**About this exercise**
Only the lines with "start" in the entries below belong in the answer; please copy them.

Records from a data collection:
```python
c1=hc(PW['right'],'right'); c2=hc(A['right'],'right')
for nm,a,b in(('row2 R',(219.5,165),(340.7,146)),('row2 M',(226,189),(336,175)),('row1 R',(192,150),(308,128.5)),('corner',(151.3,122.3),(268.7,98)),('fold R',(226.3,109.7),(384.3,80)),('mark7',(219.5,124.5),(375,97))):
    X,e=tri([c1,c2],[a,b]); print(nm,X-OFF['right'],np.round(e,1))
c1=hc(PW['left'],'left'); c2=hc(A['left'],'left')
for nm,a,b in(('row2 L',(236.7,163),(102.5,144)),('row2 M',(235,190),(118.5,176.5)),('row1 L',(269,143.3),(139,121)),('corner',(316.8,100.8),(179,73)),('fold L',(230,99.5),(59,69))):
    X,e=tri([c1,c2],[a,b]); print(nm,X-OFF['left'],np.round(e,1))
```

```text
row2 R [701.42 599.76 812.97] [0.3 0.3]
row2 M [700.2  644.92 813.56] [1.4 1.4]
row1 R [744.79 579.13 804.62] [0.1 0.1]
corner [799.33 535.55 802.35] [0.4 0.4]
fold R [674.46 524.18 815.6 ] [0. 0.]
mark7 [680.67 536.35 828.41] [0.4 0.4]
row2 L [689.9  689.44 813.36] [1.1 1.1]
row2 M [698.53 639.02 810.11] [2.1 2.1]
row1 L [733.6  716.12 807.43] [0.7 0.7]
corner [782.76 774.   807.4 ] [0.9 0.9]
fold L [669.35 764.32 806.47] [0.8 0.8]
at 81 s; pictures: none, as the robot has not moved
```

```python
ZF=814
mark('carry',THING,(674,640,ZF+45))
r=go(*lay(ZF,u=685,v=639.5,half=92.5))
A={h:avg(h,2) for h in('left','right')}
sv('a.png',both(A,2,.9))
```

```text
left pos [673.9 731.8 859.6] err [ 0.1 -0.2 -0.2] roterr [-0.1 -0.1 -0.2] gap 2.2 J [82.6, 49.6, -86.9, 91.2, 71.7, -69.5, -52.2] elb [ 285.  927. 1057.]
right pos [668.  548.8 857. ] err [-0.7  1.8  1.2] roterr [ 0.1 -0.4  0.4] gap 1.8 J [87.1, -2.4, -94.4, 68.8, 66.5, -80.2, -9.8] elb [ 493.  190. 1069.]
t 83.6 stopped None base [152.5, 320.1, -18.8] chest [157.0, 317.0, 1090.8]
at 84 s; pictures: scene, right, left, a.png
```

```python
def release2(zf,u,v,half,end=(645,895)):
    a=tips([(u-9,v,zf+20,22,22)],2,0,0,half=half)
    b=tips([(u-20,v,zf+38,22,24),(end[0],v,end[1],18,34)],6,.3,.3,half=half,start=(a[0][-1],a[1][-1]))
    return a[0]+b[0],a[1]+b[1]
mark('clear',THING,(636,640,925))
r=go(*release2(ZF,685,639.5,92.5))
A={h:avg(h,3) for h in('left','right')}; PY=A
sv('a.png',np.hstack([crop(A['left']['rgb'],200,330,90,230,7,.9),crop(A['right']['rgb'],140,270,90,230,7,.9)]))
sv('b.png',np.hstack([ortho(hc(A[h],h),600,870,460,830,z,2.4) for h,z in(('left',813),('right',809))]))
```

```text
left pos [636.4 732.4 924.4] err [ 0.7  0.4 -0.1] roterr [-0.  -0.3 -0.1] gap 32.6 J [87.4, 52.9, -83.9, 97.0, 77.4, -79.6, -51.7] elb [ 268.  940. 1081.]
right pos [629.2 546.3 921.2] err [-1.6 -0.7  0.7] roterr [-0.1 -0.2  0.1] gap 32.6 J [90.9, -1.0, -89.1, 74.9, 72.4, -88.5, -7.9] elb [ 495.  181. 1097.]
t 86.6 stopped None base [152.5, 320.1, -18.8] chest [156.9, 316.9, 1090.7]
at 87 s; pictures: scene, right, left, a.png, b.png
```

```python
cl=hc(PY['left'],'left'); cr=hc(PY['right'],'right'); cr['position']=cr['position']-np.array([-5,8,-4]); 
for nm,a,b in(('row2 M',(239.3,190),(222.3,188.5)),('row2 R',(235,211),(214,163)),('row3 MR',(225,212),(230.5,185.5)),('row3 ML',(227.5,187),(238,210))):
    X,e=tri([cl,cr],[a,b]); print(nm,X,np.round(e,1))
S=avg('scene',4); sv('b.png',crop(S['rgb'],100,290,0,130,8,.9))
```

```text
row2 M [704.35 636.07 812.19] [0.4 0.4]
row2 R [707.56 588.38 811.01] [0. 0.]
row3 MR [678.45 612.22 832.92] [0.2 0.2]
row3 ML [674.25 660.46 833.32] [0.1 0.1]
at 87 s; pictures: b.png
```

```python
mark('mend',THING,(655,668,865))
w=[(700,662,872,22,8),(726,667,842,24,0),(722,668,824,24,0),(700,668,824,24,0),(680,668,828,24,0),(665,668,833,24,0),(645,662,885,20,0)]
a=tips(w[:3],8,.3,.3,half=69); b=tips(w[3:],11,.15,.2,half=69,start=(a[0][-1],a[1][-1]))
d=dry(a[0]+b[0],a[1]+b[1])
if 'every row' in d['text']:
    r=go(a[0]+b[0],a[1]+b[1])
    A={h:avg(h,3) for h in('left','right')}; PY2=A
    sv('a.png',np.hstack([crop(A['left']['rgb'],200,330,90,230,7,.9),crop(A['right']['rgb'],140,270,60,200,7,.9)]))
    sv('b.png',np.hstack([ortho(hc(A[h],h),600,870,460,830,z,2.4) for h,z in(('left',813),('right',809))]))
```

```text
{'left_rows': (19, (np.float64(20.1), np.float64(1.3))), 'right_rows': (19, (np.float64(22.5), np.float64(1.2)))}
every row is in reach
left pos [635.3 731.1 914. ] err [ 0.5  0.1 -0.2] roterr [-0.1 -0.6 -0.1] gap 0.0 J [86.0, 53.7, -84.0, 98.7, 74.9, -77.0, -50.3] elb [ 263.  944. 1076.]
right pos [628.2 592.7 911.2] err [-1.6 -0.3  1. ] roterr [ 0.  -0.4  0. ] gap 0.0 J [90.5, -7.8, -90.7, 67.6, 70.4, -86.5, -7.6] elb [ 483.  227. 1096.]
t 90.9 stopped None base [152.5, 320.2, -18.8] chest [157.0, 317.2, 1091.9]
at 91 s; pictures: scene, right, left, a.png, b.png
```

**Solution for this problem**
    b=tips([(u-20,v,zf+38,22,24),(end[0],v,end[1],18,34)],6,.3,.3,half=half,start=(a[0][-1],a[1][-1]))
a=tips(w[:3],8,.3,.3,half=69); b=tips(w[3:],11,.15,.2,half=69,start=(a[0][-1],a[1][-1]))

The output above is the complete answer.